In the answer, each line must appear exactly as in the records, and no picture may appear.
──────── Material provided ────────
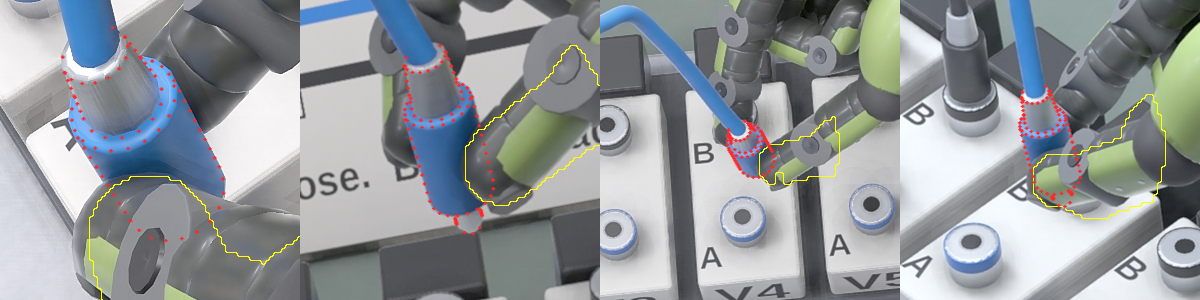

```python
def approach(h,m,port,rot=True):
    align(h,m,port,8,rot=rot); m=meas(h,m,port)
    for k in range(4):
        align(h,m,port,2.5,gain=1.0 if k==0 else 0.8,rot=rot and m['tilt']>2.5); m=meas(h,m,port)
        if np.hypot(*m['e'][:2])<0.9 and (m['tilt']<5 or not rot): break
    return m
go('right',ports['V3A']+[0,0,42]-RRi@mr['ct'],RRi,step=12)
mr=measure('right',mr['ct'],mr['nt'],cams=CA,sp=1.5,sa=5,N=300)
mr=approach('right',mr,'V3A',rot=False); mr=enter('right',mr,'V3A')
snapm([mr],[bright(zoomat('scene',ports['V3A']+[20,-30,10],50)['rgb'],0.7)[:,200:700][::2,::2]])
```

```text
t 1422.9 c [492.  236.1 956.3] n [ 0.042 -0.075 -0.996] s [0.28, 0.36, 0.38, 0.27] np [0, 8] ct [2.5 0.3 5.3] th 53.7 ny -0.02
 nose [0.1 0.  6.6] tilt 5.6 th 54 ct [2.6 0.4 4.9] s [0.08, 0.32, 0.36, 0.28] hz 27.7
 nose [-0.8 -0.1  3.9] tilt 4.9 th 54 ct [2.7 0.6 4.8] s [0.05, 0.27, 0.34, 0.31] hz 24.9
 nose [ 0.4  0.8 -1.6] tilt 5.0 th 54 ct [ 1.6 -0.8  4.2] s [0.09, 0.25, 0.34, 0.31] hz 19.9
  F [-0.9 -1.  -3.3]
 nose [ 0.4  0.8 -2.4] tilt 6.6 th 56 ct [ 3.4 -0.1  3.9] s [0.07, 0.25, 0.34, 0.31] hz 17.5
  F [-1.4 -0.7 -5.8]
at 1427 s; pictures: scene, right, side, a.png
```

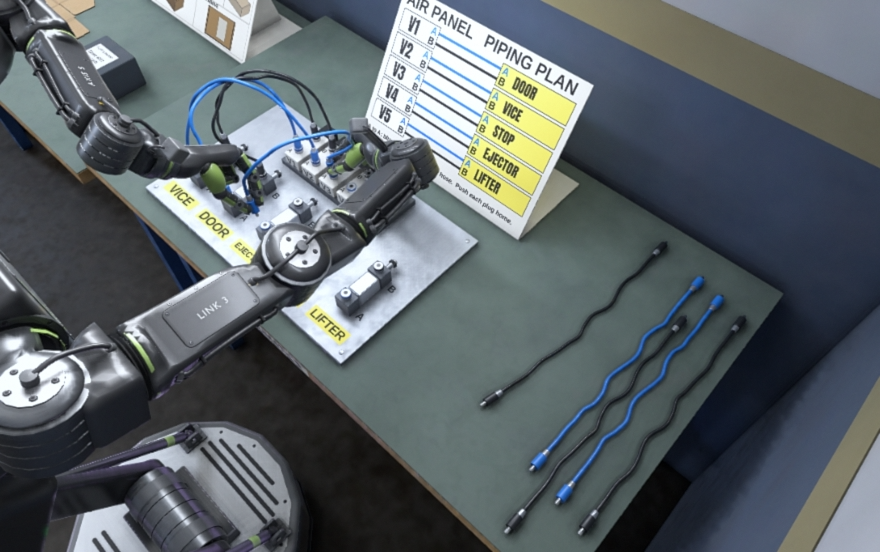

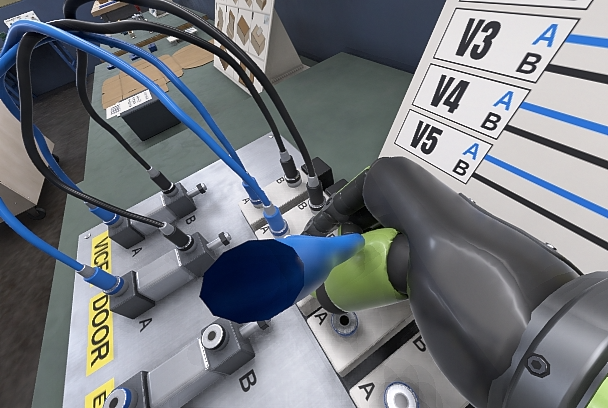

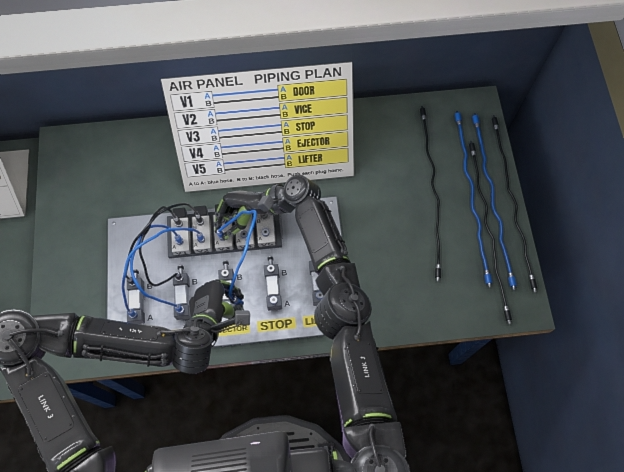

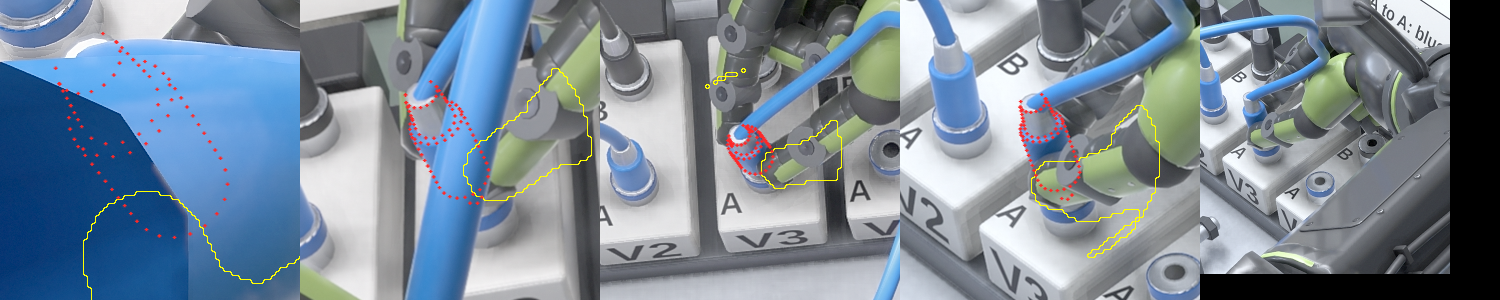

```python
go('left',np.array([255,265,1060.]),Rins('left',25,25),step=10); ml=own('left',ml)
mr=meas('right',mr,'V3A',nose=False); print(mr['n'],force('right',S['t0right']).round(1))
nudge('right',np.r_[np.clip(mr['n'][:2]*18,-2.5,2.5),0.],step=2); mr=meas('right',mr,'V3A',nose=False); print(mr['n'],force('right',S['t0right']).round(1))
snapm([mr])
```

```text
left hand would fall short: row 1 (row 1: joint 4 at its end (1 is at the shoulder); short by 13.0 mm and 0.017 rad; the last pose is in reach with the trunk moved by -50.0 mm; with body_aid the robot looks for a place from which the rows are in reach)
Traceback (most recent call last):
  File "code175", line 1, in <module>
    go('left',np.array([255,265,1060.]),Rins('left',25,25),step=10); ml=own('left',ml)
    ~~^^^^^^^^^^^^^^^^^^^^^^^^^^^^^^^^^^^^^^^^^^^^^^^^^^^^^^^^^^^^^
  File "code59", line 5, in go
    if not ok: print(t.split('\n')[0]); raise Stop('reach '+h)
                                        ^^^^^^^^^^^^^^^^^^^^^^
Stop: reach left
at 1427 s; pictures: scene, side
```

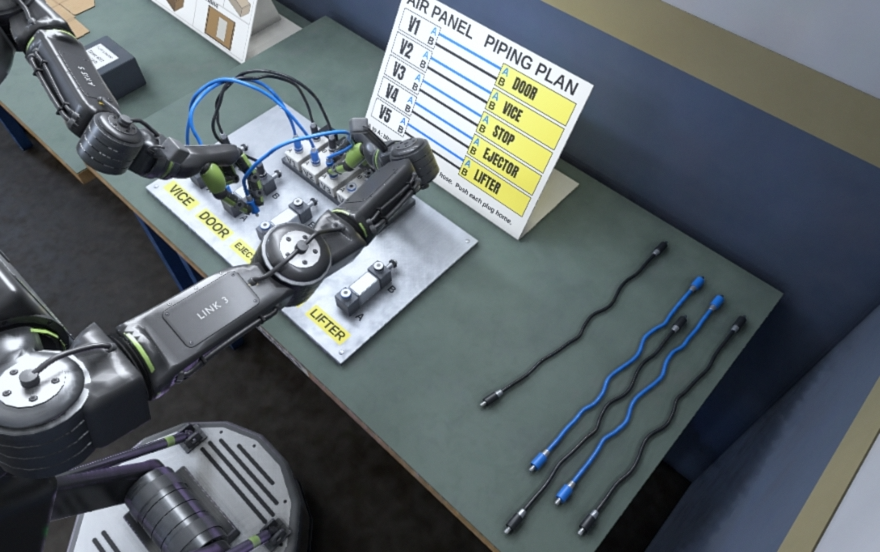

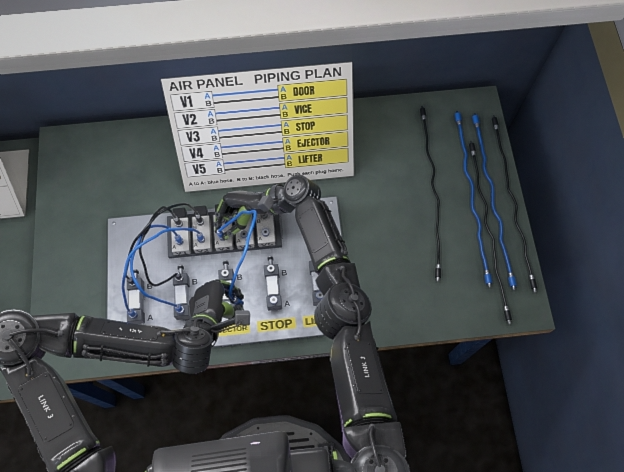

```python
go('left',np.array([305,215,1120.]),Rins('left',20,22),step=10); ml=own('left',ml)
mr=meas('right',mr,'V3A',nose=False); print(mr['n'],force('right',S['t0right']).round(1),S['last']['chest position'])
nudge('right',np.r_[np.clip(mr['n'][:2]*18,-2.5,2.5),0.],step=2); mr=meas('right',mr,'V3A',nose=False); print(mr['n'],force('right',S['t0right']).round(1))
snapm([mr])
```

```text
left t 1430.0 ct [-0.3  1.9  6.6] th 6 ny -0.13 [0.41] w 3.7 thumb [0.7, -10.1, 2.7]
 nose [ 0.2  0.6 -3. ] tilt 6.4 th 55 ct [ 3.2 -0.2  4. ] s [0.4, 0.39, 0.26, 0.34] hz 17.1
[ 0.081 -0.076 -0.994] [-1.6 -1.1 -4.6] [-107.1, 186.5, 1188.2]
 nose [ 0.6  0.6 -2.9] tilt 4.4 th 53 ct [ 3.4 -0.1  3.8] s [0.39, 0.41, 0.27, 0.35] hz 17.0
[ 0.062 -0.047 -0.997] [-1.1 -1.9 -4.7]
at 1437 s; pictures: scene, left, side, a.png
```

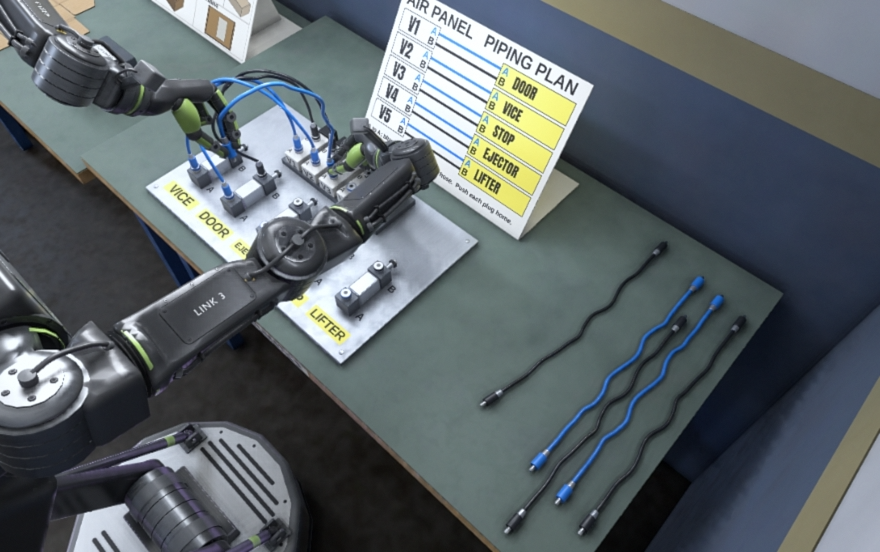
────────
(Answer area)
```python
def approach(h,m,port,rot=True):
    align(h,m,port,8,rot=rot); m=meas(h,m,port)
    for k in range(4):
        align(h,m,port,2.5,gain=1.0 if k==0 else 0.8,rot=rot and m['tilt']>2.5); m=meas(h,m,port)
        if np.hypot(*m['e'][:2])<0.9 and (m['tilt']<5 or not rot): break
    return m
go('right',ports['V3A']+[0,0,42]-RRi@mr['ct'],RRi,step=12)
mr=measure('right',mr['ct'],mr['nt'],cams=CA,sp=1.5,sa=5,N=300)
mr=approach('right',mr,'V3A',rot=False); mr=enter('right',mr,'V3A')
snapm([mr],[bright(zoomat('scene',ports['V3A']+[20,-30,10],50)['rgb'],0.7)[:,200:700][::2,::2]])
```

```text
t 1422.9 c [492.  236.1 956.3] n [ 0.042 -0.075 -0.996] s [0.28, 0.36, 0.38, 0.27] np [0, 8] ct [2.5 0.3 5.3] th 53.7 ny -0.02
 nose [0.1 0.  6.6] tilt 5.6 th 54 ct [2.6 0.4 4.9] s [0.08, 0.32, 0.36, 0.28] hz 27.7
 nose [-0.8 -0.1  3.9] tilt 4.9 th 54 ct [2.7 0.6 4.8] s [0.05, 0.27, 0.34, 0.31] hz 24.9
 nose [ 0.4  0.8 -1.6] tilt 5.0 th 54 ct [ 1.6 -0.8  4.2] s [0.09, 0.25, 0.34, 0.31] hz 19.9
  F [-0.9 -1.  -3.3]
 nose [ 0.4  0.8 -2.4] tilt 6.6 th 56 ct [ 3.4 -0.1  3.9] s [0.07, 0.25, 0.34, 0.31] hz 17.5
  F [-1.4 -0.7 -5.8]
at 1427 s; pictures: scene, right, side, a.png
```





```python
go('left',np.array([255,265,1060.]),Rins('left',25,25),step=10); ml=own('left',ml)
mr=meas('right',mr,'V3A',nose=False); print(mr['n'],force('right',S['t0right']).round(1))
nudge('right',np.r_[np.clip(mr['n'][:2]*18,-2.5,2.5),0.],step=2); mr=meas('right',mr,'V3A',nose=False); print(mr['n'],force('right',S['t0right']).round(1))
snapm([mr])
```

```text
left hand would fall short: row 1 (row 1: joint 4 at its end (1 is at the shoulder); short by 13.0 mm and 0.017 rad; the last pose is in reach with the trunk moved by -50.0 mm; with body_aid the robot looks for a place from which the rows are in reach)
Traceback (most recent call last):
  File "code175", line 1, in <module>
    go('left',np.array([255,265,1060.]),Rins('left',25,25),step=10); ml=own('left',ml)
    ~~^^^^^^^^^^^^^^^^^^^^^^^^^^^^^^^^^^^^^^^^^^^^^^^^^^^^^^^^^^^^^
  File "code59", line 5, in go
    if not ok: print(t.split('\n')[0]); raise Stop('reach '+h)
                                        ^^^^^^^^^^^^^^^^^^^^^^
Stop: reach left
at 1427 s; pictures: scene, side
```



```python
go('left',np.array([305,215,1120.]),Rins('left',20,22),step=10); ml=own('left',ml)
mr=meas('right',mr,'V3A',nose=False); print(mr['n'],force('right',S['t0right']).round(1),S['last']['chest position'])
nudge('right',np.r_[np.clip(mr['n'][:2]*18,-2.5,2.5),0.],step=2); mr=meas('right',mr,'V3A',nose=False); print(mr['n'],force('right',S['t0right']).round(1))
snapm([mr])
```

```text
left t 1430.0 ct [-0.3  1.9  6.6] th 6 ny -0.13 [0.41] w 3.7 thumb [0.7, -10.1, 2.7]
 nose [ 0.2  0.6 -3. ] tilt 6.4 th 55 ct [ 3.2 -0.2  4. ] s [0.4, 0.39, 0.26, 0.34] hz 17.1
[ 0.081 -0.076 -0.994] [-1.6 -1.1 -4.6] [-107.1, 186.5, 1188.2]
 nose [ 0.6  0.6 -2.9] tilt 4.4 th 53 ct [ 3.4 -0.1  3.8] s [0.39, 0.41, 0.27, 0.35] hz 17.0
[ 0.062 -0.047 -0.997] [-1.1 -1.9 -4.7]
at 1437 s; pictures: scene, left, side, a.png
```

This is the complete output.